When a user saves an ODF or Flat ODF document, LibreOffice currently also saves a config-item set of "view settings": <config:config-item-set config:name="ooo:view-settings"> this lets whoever reads the file know which part of the file the file the saving user was last focusing on, and at what zoom level. In most cases, this may be of little consequence. However, in some cases, the saving user may not want to share this information with others. For example, two parties are negotiating a long contract. The last part of the contract one party was looking at may indicate to ther other party something they had on their mind, which they may not want to share. This is one, privacy-related, reason why saving view information without informing the user is problematic. A second reason has to do with the fact, that the saving user may not want a person opening the file to have their view focused on some particular part of it, just because the saving user was last looking at it. They may well prefer that the opening user would see the beginning of the document, as though they had never seen the document before (which, in fact, is the case). A third and final reason is that the view settings are application-specific; and a user may want to save a "universal" ODF file free of application-specific settings.
(In reply to Eyal Rozenberg from comment #0) > A second reason has to do with the fact, that the saving user may not want a > person opening the file to have their view focused on some particular part > of it, just because the saving user was last looking at it. They may well > prefer that the opening user would see the beginning of the document, as > though they had never seen the document before (which, in fact, is the case). Note that this specific concern (only) is moot, because the mechanism of automatic scrolling to the last view is implemented to only work when (1) the last edit author name is saved in the document, and (2) it's the same as the data of the current user. The reasoning is exactly that the last position is only of interest to the author, not to others. So - either when there is no author data (they didn't fill their user name, or stripped that away), or no current user data, or they are different - the scrolling to the last view will not happen.
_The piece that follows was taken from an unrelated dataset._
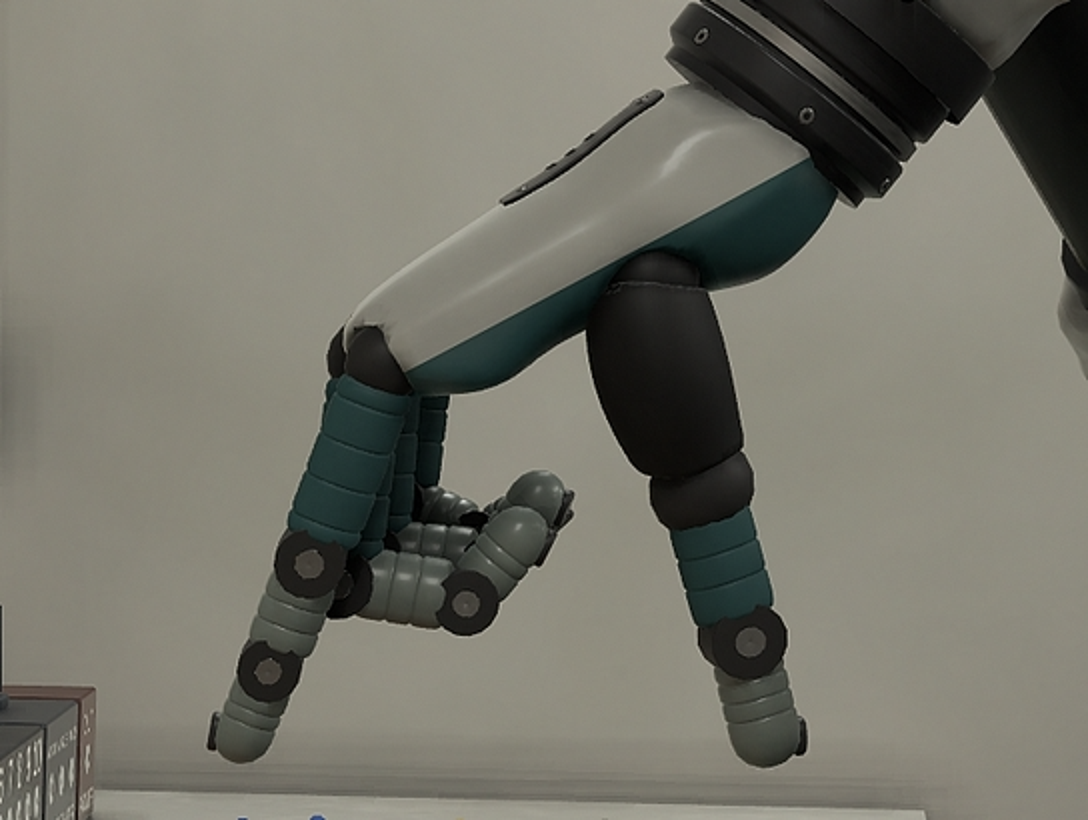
(In reply to Mike Kaganski from comment #1) Point taken. The two other motivations remain.
File > Properties: [ ] Apply User Data should do the trick. There is also a setting under Tools > Options > Security: Options "[ ] Remove personal information on saving". Otherwise, duplicate of bug 159130 "Add option to remove personal information from documents at runtime"
(In reply to Heiko Tietze from comment #3) > File > Properties: [ ] Apply User Data should do the trick. It is about reading, not writing, IIRC. > There is also a setting under Tools > Options > Security: Options "[ ] Remove > personal information on saving". It may be useful to extend what it controls. Currently, I believe, it doesn't cover this.
(In reply to Heiko Tietze from comment #3) > File > Properties: [ ] Apply User Data should do the trick. Oh, you're saying that if we uncheck that, the view information is not saved? But - view information is not "user data"... Or, if it is considered user data - users are unlikely to understand this applies to view settings. Moreover, the discoverability here is too weak. Users who are not strongly aware such information is saved will not seek it out; and even if they do, they may fail to enter "File properties" for this purpose. > There is also a > setting under Tools > Options > Security: Options "[ ] Remove personal > information on saving". Same points as before: * view information is not what users will consider to be personal data * Low discoverability > Otherwise, duplicate of bug 159130 "Add option to remove personal > information from documents at runtime" That bug is a bit shapeless IMNSHO... I just commented there. What I think I'd like to see is a toggle in the File > Save... dialog, for this. And if we add toggles for a few other kinds of potentially-sensitive information to that dialog, then - either we have an expandable section with toggles for different things; or we have one toggle for all potentially-sensitive data. ---- Also, it might be a good idea to have a discussion about the privacy-and-what-gets-saved issue a bit more broadly than the scope of just a single bug. And it would probably be a good idea to have more voices in that discussion. ESC session? Design meeting with effort to get more participants? Discourse thread? Something else?